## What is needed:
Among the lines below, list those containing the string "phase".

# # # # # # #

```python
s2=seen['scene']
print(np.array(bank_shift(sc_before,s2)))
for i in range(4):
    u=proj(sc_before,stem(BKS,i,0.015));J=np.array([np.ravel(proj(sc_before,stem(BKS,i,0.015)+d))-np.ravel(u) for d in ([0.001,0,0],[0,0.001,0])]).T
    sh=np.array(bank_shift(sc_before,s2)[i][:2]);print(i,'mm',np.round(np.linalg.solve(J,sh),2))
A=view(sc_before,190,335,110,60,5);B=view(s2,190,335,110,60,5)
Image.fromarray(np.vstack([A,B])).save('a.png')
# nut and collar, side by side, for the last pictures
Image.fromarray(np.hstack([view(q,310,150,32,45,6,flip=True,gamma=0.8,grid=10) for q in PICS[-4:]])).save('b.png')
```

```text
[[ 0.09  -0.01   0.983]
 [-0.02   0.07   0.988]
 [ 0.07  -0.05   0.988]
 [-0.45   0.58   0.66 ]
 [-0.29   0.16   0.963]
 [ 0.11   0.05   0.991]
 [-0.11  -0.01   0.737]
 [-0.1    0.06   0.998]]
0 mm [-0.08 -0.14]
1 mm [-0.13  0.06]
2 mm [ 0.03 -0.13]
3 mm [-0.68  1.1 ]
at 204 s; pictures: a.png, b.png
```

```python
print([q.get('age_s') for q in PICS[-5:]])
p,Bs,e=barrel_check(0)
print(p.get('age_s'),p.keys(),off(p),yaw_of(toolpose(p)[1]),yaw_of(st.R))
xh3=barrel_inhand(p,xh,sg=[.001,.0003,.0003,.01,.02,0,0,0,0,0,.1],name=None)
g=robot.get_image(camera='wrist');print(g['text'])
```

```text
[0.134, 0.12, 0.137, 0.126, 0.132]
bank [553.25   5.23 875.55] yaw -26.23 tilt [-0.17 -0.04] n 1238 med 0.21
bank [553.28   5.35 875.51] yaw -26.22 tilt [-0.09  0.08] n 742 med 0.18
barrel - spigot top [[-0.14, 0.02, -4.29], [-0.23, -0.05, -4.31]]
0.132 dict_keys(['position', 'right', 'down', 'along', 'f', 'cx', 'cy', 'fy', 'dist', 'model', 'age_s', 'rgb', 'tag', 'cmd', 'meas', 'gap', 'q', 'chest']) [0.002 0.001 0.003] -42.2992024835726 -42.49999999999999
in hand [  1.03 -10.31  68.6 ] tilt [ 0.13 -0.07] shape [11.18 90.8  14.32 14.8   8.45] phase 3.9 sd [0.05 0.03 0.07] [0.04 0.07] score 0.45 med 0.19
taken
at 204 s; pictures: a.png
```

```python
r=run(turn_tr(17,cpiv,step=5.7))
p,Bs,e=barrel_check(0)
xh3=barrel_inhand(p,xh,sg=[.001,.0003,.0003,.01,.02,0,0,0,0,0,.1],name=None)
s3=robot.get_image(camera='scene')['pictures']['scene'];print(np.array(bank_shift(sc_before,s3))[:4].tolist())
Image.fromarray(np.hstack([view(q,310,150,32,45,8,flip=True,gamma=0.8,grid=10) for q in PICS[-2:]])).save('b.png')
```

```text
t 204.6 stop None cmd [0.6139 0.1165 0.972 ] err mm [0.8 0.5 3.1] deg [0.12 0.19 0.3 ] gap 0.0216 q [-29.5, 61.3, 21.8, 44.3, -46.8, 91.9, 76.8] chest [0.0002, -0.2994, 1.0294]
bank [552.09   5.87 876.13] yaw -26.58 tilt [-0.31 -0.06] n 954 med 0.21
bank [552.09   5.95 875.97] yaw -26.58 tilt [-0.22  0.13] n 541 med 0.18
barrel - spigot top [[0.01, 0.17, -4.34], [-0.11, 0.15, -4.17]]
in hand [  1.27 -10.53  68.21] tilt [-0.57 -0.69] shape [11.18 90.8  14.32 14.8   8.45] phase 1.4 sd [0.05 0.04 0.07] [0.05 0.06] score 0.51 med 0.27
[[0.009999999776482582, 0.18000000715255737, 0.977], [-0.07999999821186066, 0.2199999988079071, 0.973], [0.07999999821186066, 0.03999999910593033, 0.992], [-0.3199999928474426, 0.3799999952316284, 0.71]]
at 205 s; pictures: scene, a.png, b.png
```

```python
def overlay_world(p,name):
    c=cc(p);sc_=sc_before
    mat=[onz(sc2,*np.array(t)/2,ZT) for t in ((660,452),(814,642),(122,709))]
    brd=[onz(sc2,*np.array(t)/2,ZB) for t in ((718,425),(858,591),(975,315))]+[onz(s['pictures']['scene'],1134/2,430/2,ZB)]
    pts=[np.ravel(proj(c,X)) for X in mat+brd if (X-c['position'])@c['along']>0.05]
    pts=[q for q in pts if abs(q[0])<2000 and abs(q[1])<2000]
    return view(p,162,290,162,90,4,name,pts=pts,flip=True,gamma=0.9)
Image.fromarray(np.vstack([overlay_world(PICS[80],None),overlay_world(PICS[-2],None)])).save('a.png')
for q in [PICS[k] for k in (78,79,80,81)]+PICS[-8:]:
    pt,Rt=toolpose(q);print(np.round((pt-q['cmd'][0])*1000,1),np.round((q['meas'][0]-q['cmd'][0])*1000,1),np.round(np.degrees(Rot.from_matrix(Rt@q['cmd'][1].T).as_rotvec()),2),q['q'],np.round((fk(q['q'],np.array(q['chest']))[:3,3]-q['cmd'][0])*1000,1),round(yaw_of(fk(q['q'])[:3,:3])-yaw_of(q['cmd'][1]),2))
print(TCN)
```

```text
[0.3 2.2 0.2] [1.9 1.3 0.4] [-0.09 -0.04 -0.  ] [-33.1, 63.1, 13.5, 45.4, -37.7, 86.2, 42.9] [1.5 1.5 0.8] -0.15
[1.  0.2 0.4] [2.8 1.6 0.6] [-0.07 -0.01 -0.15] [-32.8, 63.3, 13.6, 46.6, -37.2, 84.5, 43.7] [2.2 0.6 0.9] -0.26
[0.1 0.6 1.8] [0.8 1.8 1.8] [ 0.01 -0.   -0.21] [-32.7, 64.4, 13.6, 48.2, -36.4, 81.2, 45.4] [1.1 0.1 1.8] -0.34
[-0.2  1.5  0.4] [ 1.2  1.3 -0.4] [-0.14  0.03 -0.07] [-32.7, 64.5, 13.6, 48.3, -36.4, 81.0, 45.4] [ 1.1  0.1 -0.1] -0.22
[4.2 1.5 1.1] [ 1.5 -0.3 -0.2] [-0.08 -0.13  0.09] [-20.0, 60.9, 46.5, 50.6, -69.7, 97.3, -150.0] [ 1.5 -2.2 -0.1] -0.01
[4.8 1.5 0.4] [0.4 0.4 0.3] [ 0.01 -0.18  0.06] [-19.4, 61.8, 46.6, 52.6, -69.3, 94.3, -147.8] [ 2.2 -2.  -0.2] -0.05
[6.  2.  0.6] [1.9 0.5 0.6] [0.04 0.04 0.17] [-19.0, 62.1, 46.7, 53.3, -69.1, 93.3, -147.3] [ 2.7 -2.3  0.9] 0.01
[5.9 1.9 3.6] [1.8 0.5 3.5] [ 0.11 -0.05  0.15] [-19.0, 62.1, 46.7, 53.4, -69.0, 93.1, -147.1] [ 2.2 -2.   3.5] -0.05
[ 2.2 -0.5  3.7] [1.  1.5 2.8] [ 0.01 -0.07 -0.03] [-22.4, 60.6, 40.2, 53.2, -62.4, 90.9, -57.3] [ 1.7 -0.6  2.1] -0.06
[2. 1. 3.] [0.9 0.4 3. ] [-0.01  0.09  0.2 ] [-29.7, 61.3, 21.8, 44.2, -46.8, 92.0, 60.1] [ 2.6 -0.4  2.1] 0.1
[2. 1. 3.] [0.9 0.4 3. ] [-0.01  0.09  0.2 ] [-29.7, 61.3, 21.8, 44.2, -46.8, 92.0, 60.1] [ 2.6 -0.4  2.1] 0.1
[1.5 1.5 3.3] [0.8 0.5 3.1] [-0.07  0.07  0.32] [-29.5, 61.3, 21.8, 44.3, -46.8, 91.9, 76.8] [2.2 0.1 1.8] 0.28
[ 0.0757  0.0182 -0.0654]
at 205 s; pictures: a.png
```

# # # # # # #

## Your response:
in hand [  1.03 -10.31  68.6 ] tilt [ 0.13 -0.07] shape [11.18 90.8  14.32 14.8   8.45] phase 3.9 sd [0.05 0.03 0.07] [0.04 0.07] score 0.45 med 0.19
in hand [  1.27 -10.53  68.21] tilt [-0.57 -0.69] shape [11.18 90.8  14.32 14.8   8.45] phase 1.4 sd [0.05 0.04 0.07] [0.05 0.06] score 0.51 med 0.27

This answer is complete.